The King bowed and withdrew, leaving Hugh alone with the distinct impression that he had better not take a single moment to wonder what was happening to him.

He stripped out of his pajamas and ran water from both taps until they ran clear after twin bursts of rust. The soap was an antique yellow sliver, but he used it sparingly, and it almost lasted till the end. It was quite some time before he felt he was really clean.   He sponged himself with a washcloth that hung from a rack by the sink, then dried with a towel hanging from a peg. A black plastic comb sat on the rim of the sink, and as he lifted it, he became transfixed by the sight of one golden hair tangled in its broken black teeth. He set it down, feeling that to run it through his hair would have been like brushing his teeth with a stranger’s toothbrush.

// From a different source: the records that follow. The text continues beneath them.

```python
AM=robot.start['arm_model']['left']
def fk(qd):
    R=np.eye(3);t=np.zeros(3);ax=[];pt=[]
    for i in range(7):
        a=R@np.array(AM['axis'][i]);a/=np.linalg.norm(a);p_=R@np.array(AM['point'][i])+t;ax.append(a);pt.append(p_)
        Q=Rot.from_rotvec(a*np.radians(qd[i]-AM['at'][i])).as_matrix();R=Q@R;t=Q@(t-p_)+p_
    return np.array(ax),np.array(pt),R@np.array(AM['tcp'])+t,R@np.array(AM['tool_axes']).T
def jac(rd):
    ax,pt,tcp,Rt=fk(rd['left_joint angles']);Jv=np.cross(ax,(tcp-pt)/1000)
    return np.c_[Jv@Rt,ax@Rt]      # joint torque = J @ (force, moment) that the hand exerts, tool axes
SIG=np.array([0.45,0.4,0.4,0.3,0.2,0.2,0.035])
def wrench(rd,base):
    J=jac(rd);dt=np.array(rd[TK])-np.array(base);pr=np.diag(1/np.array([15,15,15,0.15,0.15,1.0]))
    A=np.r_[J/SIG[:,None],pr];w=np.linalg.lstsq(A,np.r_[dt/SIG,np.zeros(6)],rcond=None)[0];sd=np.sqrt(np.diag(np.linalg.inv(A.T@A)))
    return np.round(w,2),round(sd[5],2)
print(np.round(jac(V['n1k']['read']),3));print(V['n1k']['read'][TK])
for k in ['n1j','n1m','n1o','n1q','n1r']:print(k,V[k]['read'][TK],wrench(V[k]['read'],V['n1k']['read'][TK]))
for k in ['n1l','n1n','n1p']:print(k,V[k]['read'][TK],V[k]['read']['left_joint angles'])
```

The clothes smelled of cinnamon and cloves, and were surprisingly soft, although ragged. As the King predicted, they all fit, though the pants were large in the waist. He used a coil of soft cotton rope, discovered in a drawer, to belt them. A jacket hung on the back of the door. Last of all, he settled the cap on his head to hide his bedraggled curls, and found that fit him too.

Curious about the room’s former occupant, he turned to the books on the bureau. Some were volumes of history, dictionaries, and medical tomes.   The horn-bound books were written by hand, as if copied out by monks, yet appeared to be cookbooks of some sort. Flames and loaves of bread were represented there; minutely observed drawings of exotic herbs and berries. Other of the books proved to be journals. One of these sat by itself in the middle of the desk. He picked it up and opened it to a page marked with a slip of gold foil.

The penmanship was neat and disciplined, yet something about it told him it was a child’s handwriting.

—so much responsibility, thrust on me so fast, and I’m unsure I am worthy of it, tho He thinks I am. I mainly worry how I can continue once He’s gone, as He says He soon must be. He says I have much promise and will have many Helpers and will surely discover my own talent though it seems all hidden now. He says the hands and wisdom of all the Helpers are also mine to command, tho really that does not seem right. Why should anyone should have to do whatever I—

“Little Master, we must be off!”

The door stood open. The King waited expectantly. In the interim, he also had cleaned and groomed himself. Hugh, without a second thought, closed the small journal and slipped it into a pocket of his jacket, feeling as if it belonged there, as if the pocket were stretched in exactly that shape from constant carrying.

He was beginning to feel very odd indeed.